“Bonjour” Rene calls from kitchen as I wonder in for my morning café. This might be the last of the café until we reach N’Djamena. I savor the last sips of it while I pack my bags, well, I pack half a bag of my personal belongings and repack our three backpacks and one and a half roller bags of tech equipment. We make our final walk on the sandy road to the main office, nobody but security is around, they have all gone to the air strip to see off and receive those from the earlier flight. We sit for a moment, with nothing to do. I’ve almost forgotten that feeling – of just sitting, but it’s not for long as Hala and the vehicles arrive to take us.
It feels strange to be leaving Guereda and the refugees of Kounoungo and Mile. I will always hold a special place in my heart for Fatne, Asha (all three of them!), Anima, Yakoub, Adam, Raya, Mohamed, Saleh, Darsalam, and Aziza to name a few. Their stories and expressions are forever part of me, I am changed after meeting them. I am not the same as when I arrived last week.

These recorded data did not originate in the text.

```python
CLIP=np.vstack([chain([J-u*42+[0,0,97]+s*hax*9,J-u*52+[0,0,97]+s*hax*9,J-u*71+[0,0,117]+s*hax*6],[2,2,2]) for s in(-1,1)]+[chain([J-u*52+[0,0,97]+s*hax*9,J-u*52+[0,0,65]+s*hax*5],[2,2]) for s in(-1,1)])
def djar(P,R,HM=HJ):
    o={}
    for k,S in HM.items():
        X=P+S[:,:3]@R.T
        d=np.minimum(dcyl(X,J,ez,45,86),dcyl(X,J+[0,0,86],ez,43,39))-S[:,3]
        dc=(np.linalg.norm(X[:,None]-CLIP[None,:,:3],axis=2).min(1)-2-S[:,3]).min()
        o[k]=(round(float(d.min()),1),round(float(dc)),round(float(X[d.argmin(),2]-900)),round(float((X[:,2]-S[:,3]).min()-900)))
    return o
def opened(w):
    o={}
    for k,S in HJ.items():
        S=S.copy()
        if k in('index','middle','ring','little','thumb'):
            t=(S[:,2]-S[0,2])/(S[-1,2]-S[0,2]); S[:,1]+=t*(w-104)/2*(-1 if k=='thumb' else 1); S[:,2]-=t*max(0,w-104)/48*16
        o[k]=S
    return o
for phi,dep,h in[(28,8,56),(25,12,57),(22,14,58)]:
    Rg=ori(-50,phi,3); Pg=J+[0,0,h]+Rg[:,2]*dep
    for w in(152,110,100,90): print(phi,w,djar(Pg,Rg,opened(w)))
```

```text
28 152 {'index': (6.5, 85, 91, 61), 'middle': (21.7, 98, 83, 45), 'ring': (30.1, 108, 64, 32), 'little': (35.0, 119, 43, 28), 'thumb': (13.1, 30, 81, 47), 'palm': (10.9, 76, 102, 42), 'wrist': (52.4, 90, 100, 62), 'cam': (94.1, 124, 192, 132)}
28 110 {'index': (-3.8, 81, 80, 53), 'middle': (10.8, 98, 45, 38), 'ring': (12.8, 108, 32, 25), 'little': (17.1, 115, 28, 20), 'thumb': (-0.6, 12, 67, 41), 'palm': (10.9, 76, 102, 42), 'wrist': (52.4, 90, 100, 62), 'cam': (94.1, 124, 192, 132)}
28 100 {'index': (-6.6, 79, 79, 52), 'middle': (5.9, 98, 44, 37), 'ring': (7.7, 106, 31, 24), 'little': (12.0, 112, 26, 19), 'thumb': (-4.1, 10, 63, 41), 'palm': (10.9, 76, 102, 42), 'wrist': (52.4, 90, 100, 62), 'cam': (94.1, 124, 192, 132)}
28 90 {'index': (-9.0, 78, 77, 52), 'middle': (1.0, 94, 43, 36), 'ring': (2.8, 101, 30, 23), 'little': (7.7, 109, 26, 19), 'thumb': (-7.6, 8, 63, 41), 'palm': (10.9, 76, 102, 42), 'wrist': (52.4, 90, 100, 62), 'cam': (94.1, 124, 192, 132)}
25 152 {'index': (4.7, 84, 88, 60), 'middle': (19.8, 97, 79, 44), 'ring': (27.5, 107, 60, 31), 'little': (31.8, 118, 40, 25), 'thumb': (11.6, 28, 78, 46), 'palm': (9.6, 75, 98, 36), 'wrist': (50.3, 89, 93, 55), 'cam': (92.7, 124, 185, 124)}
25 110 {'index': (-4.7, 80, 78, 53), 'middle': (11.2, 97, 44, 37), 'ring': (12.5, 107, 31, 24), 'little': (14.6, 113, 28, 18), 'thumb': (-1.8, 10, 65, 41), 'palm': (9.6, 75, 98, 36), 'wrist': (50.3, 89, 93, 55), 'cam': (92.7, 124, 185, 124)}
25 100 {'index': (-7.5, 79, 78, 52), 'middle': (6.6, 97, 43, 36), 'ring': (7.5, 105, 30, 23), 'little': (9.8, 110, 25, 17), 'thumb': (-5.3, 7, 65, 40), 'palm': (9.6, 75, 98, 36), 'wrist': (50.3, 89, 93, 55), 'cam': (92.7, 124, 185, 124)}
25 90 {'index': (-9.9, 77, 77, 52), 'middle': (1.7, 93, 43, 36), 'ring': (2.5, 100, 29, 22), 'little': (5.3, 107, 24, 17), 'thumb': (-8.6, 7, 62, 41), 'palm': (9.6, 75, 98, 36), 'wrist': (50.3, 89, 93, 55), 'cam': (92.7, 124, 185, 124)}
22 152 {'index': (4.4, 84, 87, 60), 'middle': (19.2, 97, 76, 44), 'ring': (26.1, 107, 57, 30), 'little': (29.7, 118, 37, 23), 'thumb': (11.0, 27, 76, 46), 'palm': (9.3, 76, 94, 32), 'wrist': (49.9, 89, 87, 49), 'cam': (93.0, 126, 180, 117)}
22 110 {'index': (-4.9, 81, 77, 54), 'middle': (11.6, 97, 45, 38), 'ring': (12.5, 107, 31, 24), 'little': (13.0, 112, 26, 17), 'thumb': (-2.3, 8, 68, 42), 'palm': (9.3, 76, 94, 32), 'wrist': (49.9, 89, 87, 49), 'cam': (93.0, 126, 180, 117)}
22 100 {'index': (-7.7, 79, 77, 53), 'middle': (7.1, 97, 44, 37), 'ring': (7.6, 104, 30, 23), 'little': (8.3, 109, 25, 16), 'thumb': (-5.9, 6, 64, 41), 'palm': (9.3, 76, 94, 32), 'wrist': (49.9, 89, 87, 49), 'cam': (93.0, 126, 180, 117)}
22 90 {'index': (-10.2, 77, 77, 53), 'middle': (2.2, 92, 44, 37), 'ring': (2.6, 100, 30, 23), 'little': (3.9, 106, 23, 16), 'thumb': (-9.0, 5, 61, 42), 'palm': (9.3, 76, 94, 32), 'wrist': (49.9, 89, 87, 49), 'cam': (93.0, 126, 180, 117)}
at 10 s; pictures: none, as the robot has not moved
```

On the flight to Abeche, I can see the road to Kounoungo. I recognize the wadi that the IMC vehicle got stuck in and the watering hole where I saw a villager slowly hopping left to right, his hands holding up the bottoms of his pants, as if to dance a greeting for the morning sun. And finally my eyes pass over Kounoungo. It looks so much bigger than when I was in Fatne’s home speaking with her family and following her granddaughter, Anima, around school.
We land in Abeche, meet up with Yousouf, weigh our bags and get on the same plane but now to Goz Beida, a new village and a new camp for i-ACT. The ride is smooth and I manage to write a little more.
There just isn’t enough time to know them… I am eager to sit and talk with more people to understand their daily lives better. Wish I could stay longer – moving between camps to facilitate more relationships. I wonder if this will become a reality in the months to come.
We land in Goz Beida and a new journey begins. We have our own car and translator, which means we get to make our own schedule. But the faces of the last four days, the refugees and the community that surrounds and supports them are embedded in my mind forever.